2017年2月24日金曜日

噛むことの嬉しい効果

みなさん、こんにちは。

保健師 竹田です。

風が強い日が続きますね。春の嵐だそうです。

また気温は下がるようで、春の暖かい日が待ち遠しいです。

今日はよく噛むことの嬉しい効果についてお話します。

みなさんは毎日の食事で噛んでいる回数をご存知ですか?

ある報告では、現代人の咀嚼回数は1食620回、食事時間は11分というデータがあります。

それに比べ、戦前の食事内容では咀嚼回数は1420回、食事時間は22分と、現代の2倍という報告があります。

現代の食事内容はやわらかく、飲み込みやすいものが多いため、噛む回数が少なくなっていると考えられます。

よく噛むことは良いと言われていますが、どんな効果があるのでしょうか。



肥満予防

噛むという刺激は、脳内の満腹中枢を刺激します。
満腹中枢が刺激されれば、脳からお腹いっぱいという刺激が出始めます。その結果、食べ過ぎを防ぐことになります。

歯や歯茎の病気を予防

唾液には、抗菌・殺菌効果、歯を強化する働きのある成分などが含まれているため、よく噛んで唾液の分泌を増やすことで、虫歯や歯周病の予防効果が増します。
また噛むことで、歯茎が刺激され、血行がよくなります。

認知症の予防

よく噛むことは認知症の予防になるという報告があります。
よく噛むという刺激は、脳内の情報伝達物質を増やして、脳を活性化することが報告されているのです。

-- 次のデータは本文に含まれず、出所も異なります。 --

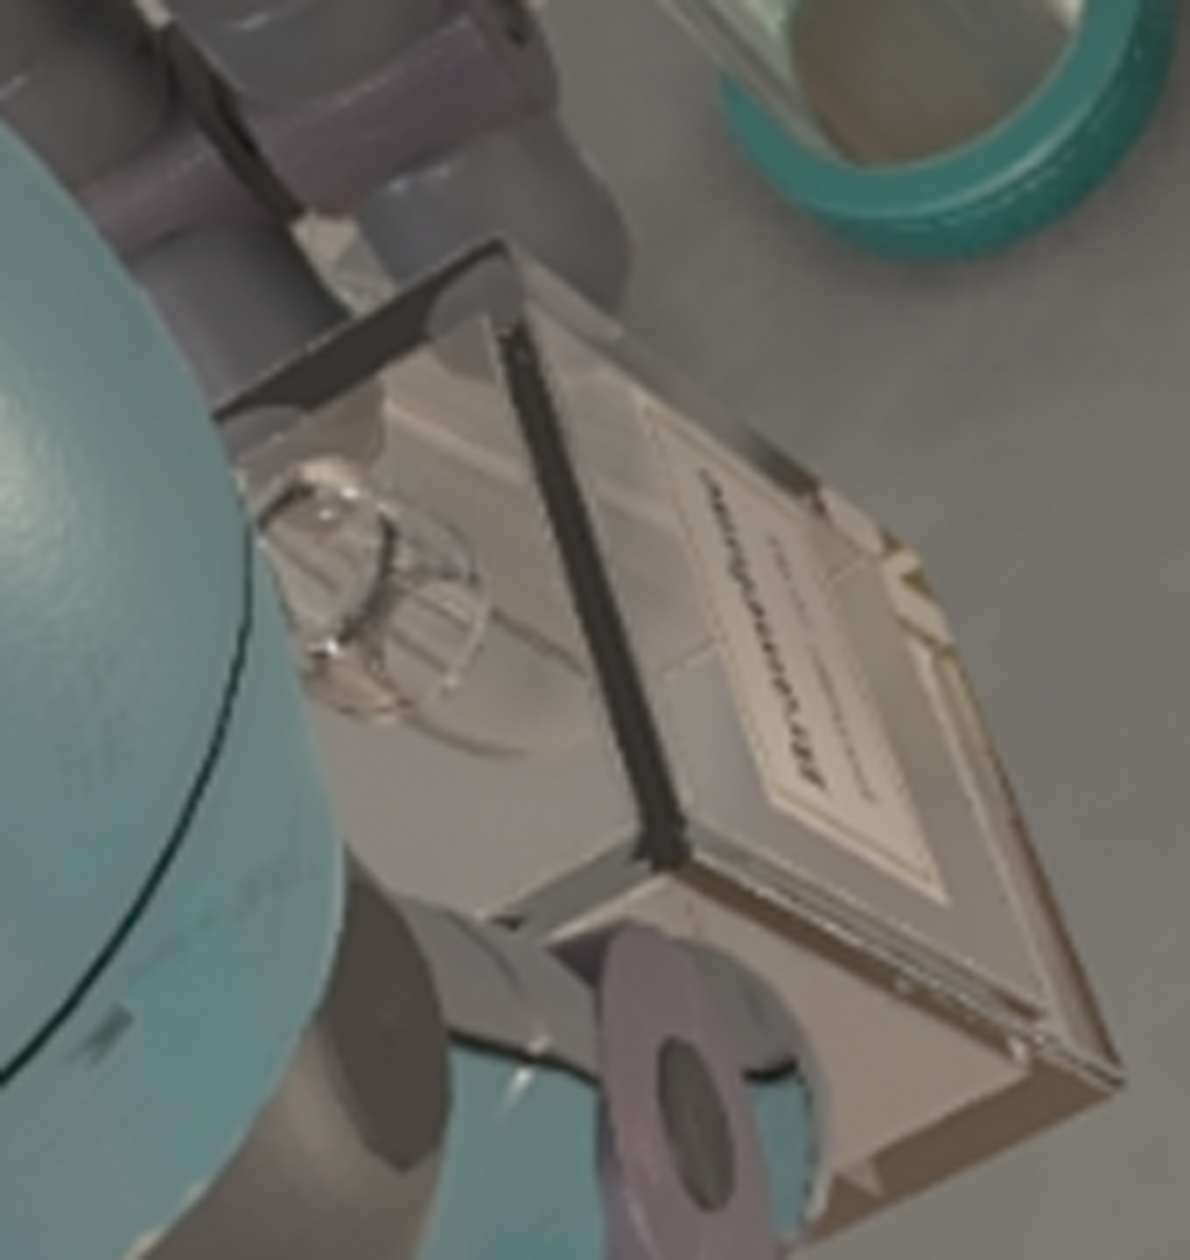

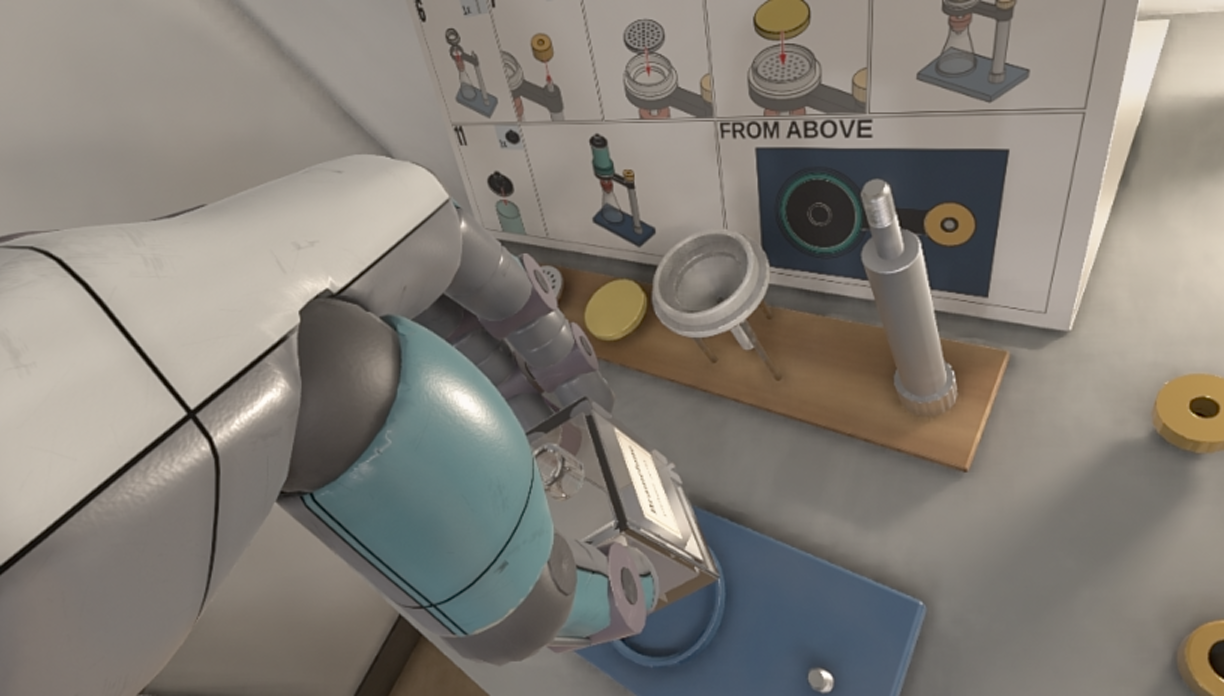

認知症は、脳内の情報伝達物質の減少なども原因の一つです。そのため、よく噛むことで、情報伝達物質が増えることにより、記憶や学習能力をつかさどる海馬への刺激も増え、海馬も活性化されることになります。

がんの予防

よく噛むことは、口の中の唾液の分泌を盛んにするといわれています。
そして最近では、唾液の中に含まれる酵素の中に、発がん物質の働きを抑える効果があるという報告もされています。
がんだけでなく、心筋梗塞や脳卒中、動脈硬化、糖尿病、骨粗鬆症予防にも有効だと言われています。

胃腸の負担が減る

口腔内でしっかり消化ができていれば、胃腸への負担が少なくなります。
胃腸の負担が少なくなるということは胃腸がとても働きやすい環境が整い、しっかり動くことができる状態になります。

では理想の回数は?

理想の咀嚼回数は、一口30回、一食あたり1500回以上と言われています。


咀嚼回数を増やすためのポイント


歯ごたえのあるものを選ぶ

根菜類など歯ごたえのあるものを積極的に取り入れましょう。
柔らかく、噛み応えのない食べ物には、歯ごたえのある食材をプラスしましょう。

具材は大きめに切る

野菜は繊維に沿うように切るとしっかり噛まなければならなくなるため、咀嚼回数が増えます。

調理方法を工夫

柔らかく調理してしまうと咀嚼回数は減ってしまいます。
野菜は火を通すより生、肉や魚は煮るより焼く、など歯ごたえがしっかり残る調理方法を選ぶと良いでしょう。

一口の量を減らす

量にかかわらず、一口で噛む回数はそんなに変わりません。一口の量を減らせば食事1回で噛む回数が増えます。

薄味にする

味の濃いものは、味覚を感じやすく、すぐ舌が満足してしまいます。薄味にすることで、より味わおうとするようになるため、噛む回数が増える傾向にあるようです。

食事時間に余裕を

忙しい毎日、時間に追われると、つい早食いになってしまうものです。
食事の時間をゆっくり取るようにしましょう。噛む回数が増えれば、その分食事時間も延びます。

噛むことでいろいろな良い効果があるとわかっていても、習慣になってしまったものを変えるには時間が必要です。

焦らずにまずはいつもの咀嚼回数プラス10回くらいから始めてみましょう。
時間に余裕のある食事の時だけでも意識してみるといいですね。